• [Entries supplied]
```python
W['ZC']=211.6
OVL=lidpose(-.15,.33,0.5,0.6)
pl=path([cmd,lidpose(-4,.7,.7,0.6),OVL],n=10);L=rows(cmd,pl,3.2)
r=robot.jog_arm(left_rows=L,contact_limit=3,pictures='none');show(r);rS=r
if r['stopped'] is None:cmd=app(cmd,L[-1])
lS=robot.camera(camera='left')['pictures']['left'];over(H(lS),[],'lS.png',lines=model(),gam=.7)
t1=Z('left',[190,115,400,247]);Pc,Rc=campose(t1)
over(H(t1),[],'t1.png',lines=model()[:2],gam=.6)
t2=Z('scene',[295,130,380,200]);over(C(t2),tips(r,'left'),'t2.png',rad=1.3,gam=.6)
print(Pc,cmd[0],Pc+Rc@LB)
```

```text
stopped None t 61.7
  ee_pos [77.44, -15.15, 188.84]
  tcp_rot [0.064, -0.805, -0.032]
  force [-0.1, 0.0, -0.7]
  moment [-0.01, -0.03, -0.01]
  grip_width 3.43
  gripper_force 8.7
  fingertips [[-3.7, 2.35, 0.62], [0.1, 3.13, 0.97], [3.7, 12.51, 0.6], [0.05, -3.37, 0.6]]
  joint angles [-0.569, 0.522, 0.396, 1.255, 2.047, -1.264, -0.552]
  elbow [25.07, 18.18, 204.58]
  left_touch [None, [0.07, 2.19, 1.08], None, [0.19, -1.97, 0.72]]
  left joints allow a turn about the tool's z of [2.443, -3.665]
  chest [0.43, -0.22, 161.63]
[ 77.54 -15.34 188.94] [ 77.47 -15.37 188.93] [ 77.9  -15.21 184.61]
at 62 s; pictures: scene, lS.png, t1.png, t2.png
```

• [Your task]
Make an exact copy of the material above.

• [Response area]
```python
W['ZC']=211.6
OVL=lidpose(-.15,.33,0.5,0.6)
pl=path([cmd,lidpose(-4,.7,.7,0.6),OVL],n=10);L=rows(cmd,pl,3.2)
r=robot.jog_arm(left_rows=L,contact_limit=3,pictures='none');show(r);rS=r
if r['stopped'] is None:cmd=app(cmd,L[-1])
lS=robot.camera(camera='left')['pictures']['left'];over(H(lS),[],'lS.png',lines=model(),gam=.7)
t1=Z('left',[190,115,400,247]);Pc,Rc=campose(t1)
over(H(t1),[],'t1.png',lines=model()[:2],gam=.6)
t2=Z('scene',[295,130,380,200]);over(C(t2),tips(r,'left'),'t2.png',rad=1.3,gam=.6)
print(Pc,cmd[0],Pc+Rc@LB)
```

```text
stopped None t 61.7
  ee_pos [77.44, -15.15, 188.84]
  tcp_rot [0.064, -0.805, -0.032]
  force [-0.1, 0.0, -0.7]
  moment [-0.01, -0.03, -0.01]
  grip_width 3.43
  gripper_force 8.7
  fingertips [[-3.7, 2.35, 0.62], [0.1, 3.13, 0.97], [3.7, 12.51, 0.6], [0.05, -3.37, 0.6]]
  joint angles [-0.569, 0.522, 0.396, 1.255, 2.047, -1.264, -0.552]
  elbow [25.07, 18.18, 204.58]
  left_touch [None, [0.07, 2.19, 1.08], None, [0.19, -1.97, 0.72]]
  left joints allow a turn about the tool's z of [2.443, -3.665]
  chest [0.43, -0.22, 161.63]
[ 77.54 -15.34 188.94] [ 77.47 -15.37 188.93] [ 77.9  -15.21 184.61]
at 62 s; pictures: scene, lS.png, t1.png, t2.png
```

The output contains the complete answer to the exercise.